How do I control my relationship anxiety?
Hi there, thank you so much for sharing your concerns with the intrusive thoughts and the feelings that accompany them. It can be so tough to open up about those types of thoughts because they can be extremely personal and very scary. I am so glad to hear that your boyfriend is very supportive of you. It is absolutely okay to admit that you are struggling even with that support. In acknowledging those unhelpful and recognizing them for what they are (negative intrusive thoughts), you have actually started the process of challenging them already.
That is the main goal when we have these types of thoughts...challenging them and redirecting to a more positive mindset. In Cognitive Behavioral Therapy (CBT) there is a process called thought stopping or thought redirection. This can be a helpful tactic when trying to manage intrusive thoughts. We can work through this technique step by step to give you a roadmap of sorts to try and use when you are struggling.

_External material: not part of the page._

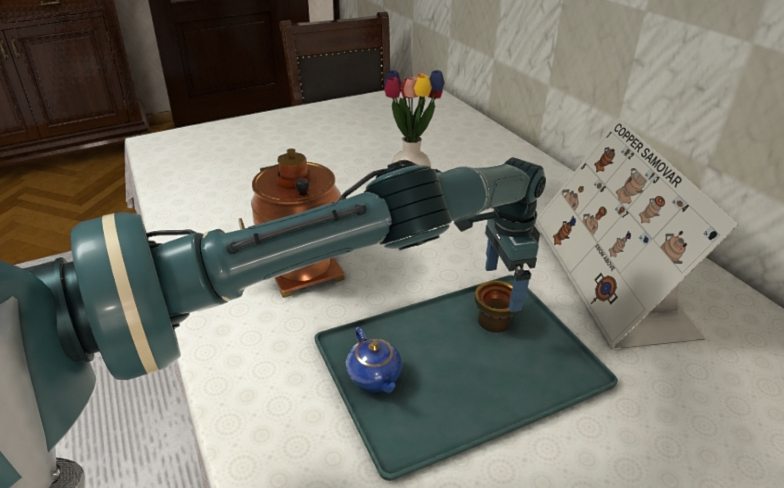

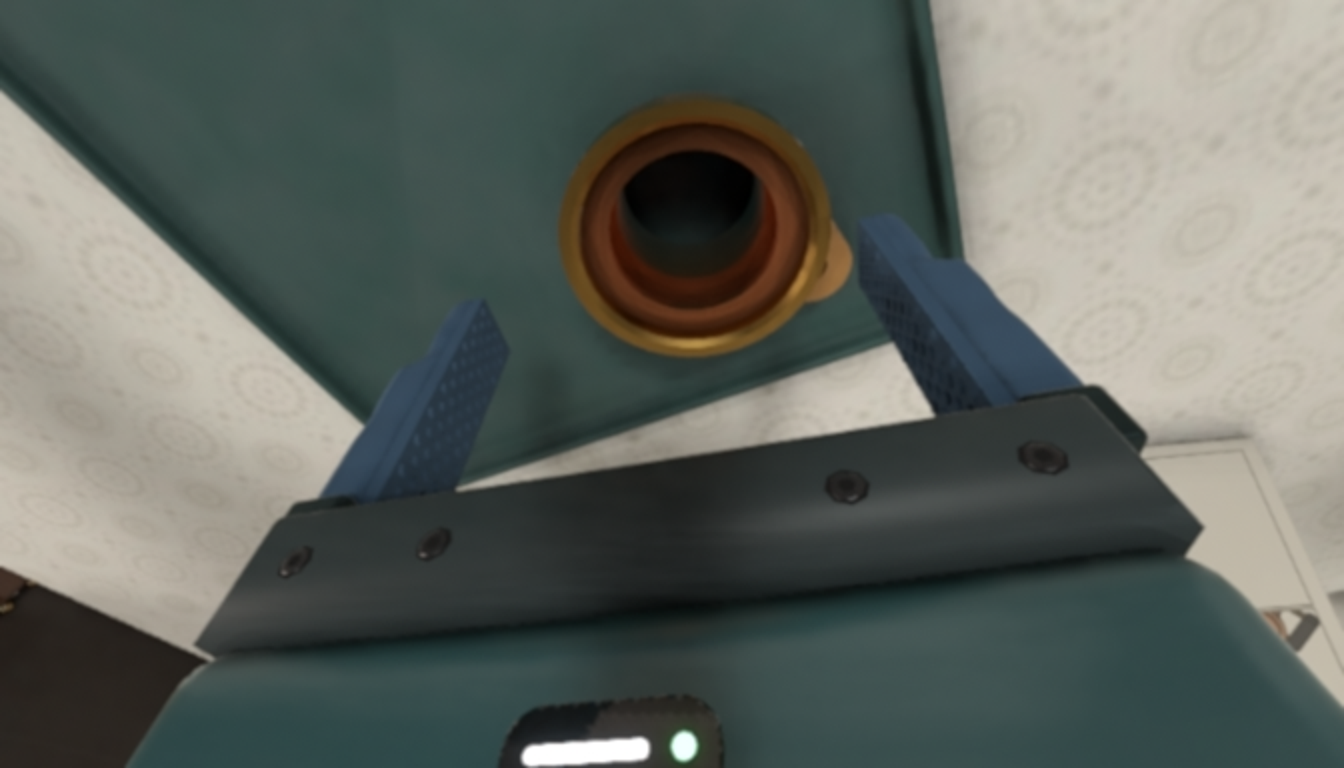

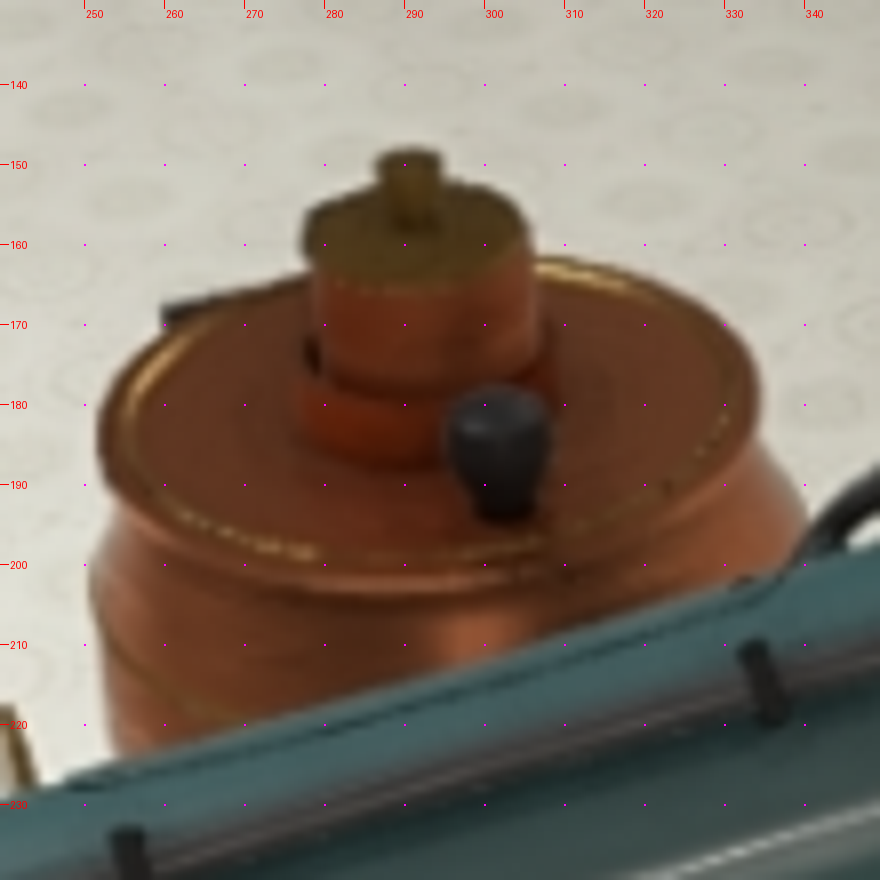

- This process starts by identifying the types of intrusive thoughts that you are experiencing most frequently. From what you have already mentioned here, it sounds like the negative thoughts are generally surrounding your relationship, but there a couple of different ones that you mentioned (like thoughts about the upcoming move, questioning the relationship working out in the long term, having negative thoughts about the love that you share, etc.). Knowing what types of thoughts you are struggling with gives you more information to work with as you work on managing them.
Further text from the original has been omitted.